The edge of the earth

Discussion in 'Science & History' started by Mirage, Apr 11, 2008.

  1. Mirage

    Mirage Administrator Staff Member V.I.P.

    If you were an explorer in the 16th century do you think you would have ventured far into the sea? The big concern back then was that the earth was flat and that eventually you would "fall off" the earth if you sailed too far.

    Knowing full well (it wasn't true but it was fact at the time) that if you ventured too far you could fall off the earth do you think you would have gone on journeys across the ocean?
     

  2. Major

    Major 4 legs good 2 legs bad V.I.P.

    I've always dreamed of being an explorer. I think it would be awesome having a blank map, not knowing what's out there. Of course everybody is afraid of the unknown, but without taking risks you can never find the truth.
     
  3. viLky

    viLky ykLiv

    I would have also loved to explore back then, but not in the ocean. I would be afraid the current would pull me over the edge and I would have no control over it. At least on land if I get attacked by a bear I can at least try to fight it off before I died. =P

    I want SOME control.
     
  4. ysabel

    ysabel /ˈɪzəˌbɛl/ pink 5

    Not on water. If it were a land journey, I'd search. Part of my family lives in Finistère (that's in Britanny, extreme west of France touching the Atlantic Ocean). The place is so called (from finibus terræ) because they thought it's the end of the earth. Little did they know that across the ocean is the USA, lol.
     
  5. Bananas

    Bananas Endangered Species

    Sorry to burst the bubble on this thread but as its in the history section I feel obliged to correct a common myth.

    The Earth was never thought to of been flat, it was a myth conjured up in the 19th century by fiction writer Washington Irving to ridicule creationists.

    For a very long time it has been known that the Earth was a sphere;

    The ancient greek diety Atlas famously carries the Earth on his back represented as a sphere.

    Since humans first started casting boats to water they would watch the boats dissapear over the horizon and then return, they knew this was only possible if the Earth was spherical.

    It was also assumed the world was spherical as the moon was clearly spherical, plus when the Earth eclipes the moon it will cast its spherical shadow on it giving more evidence to its shape.

    Finally you have trigonometry, a system of maths that has been calculated for at least 4000 years but came into real significant with the Greeks. Trigonometry says that Three sides of a triangle must equal 180*, if you calculate the angle between 3 points on the earth you can prove its spherical and make a conservative guess to its size using Pythagoras' theory.This could also be proved by observing the stars form the equator and then agian from further up the hemisphere as Aristotle provedin 350BC.

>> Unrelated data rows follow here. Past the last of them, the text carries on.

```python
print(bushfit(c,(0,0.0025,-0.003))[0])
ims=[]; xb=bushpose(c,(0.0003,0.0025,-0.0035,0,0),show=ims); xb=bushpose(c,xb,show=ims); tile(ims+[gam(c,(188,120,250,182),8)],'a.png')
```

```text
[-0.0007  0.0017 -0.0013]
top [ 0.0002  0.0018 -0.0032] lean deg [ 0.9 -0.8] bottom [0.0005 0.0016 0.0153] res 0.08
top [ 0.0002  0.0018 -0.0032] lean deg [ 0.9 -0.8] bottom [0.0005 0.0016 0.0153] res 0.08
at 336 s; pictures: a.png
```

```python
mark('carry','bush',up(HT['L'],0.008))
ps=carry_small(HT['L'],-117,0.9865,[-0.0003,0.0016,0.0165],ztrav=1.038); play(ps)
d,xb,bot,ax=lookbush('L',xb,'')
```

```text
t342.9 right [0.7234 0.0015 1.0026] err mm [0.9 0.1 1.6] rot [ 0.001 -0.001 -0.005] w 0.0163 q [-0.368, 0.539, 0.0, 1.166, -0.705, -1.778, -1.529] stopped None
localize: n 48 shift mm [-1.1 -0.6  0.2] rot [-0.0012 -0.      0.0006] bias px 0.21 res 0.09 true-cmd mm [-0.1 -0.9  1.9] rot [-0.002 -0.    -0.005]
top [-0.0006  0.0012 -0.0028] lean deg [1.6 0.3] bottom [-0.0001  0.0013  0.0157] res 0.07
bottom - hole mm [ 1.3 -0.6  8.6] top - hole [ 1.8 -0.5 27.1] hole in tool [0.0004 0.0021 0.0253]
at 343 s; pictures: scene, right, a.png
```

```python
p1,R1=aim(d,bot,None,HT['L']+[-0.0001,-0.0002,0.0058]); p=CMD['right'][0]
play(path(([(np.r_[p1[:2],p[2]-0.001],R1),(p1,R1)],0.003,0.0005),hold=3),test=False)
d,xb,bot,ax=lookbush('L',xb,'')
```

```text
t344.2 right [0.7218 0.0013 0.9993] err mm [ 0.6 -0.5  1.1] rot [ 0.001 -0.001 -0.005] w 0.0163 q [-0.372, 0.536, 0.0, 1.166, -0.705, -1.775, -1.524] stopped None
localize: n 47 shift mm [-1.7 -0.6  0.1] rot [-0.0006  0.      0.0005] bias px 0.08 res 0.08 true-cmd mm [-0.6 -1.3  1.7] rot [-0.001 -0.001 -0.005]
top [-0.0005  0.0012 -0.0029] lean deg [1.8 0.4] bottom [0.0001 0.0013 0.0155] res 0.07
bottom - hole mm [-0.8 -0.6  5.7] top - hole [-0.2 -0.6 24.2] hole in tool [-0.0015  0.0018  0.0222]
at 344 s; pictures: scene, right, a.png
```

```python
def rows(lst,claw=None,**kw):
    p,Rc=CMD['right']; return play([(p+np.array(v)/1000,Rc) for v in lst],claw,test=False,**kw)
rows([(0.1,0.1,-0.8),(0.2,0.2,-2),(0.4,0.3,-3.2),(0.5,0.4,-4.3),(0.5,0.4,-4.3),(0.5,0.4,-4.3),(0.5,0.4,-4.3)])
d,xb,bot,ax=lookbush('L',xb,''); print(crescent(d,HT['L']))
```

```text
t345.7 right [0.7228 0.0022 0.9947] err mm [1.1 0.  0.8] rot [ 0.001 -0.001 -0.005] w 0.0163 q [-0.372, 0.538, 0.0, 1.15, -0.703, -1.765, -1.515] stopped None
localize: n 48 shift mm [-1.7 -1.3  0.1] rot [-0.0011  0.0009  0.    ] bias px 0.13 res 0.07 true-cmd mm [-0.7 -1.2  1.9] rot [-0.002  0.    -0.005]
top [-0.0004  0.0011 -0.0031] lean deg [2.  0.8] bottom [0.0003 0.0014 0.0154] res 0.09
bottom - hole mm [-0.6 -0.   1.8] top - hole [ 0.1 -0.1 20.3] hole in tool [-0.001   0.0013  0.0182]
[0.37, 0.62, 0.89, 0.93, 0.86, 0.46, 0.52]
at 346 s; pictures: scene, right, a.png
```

    When Columbus set sail he did not fear falling off the edge of the Earth, he was looking and exploring for an alternate trade route from Europe to India again something only possible if he believed the Earth was spherical. This also explains why Native Americans were called Indians and why the West Indies are no where near the East Indies.:)
     
    Last edited: Apr 12, 2008
  6. MenInTights

    MenInTights not a plastic bag

    Creationists or Catholics? I can see the Catholics, but its hard to see there being a evolution movement in the early 1800's.
     
  7. Bananas

    Bananas Endangered Species

    Creationists or Catholics; basically anyone who opposed the idea of Darwinism in the 1830s.

    The specific book to which the myth derives is 'The Life and Voyages of Christopher Columbus' it was written with an alternate notion by Irving as a snide attack on those who rejected Darwins theories. In essence he was saying look how stupid you are to believe the world is flat, the truth was that they did not think the world was flat before or after Columbus voyages.
     
  8. Doc

    Doc Trust me, I'm The Doctor. V.I.P.

    I'd love to be one of the first people to get here after the Native Americans were pushed back.

    No offense, of course, it was a wrong thing to have happened. I just think that I'd love to have explored all of that land before we took over completely. Maybe find my way to the West Coast?
     
  9. Cheomesh

    Cheomesh Registered Member

    If you're wondering about the lack of exploration beyond Europe for a long period of time, I would like to invite you to begin to plan the logistics behind sailing for an unspecified period of time on an ocean that would love to kill you.

    M.
     
  10. dDave

    dDave Guardian of the Light V.I.P.

    I think that it'd be pretty cool to be in unexplored waters going where no one has ever gone before, but nowadays it's impossible to do that.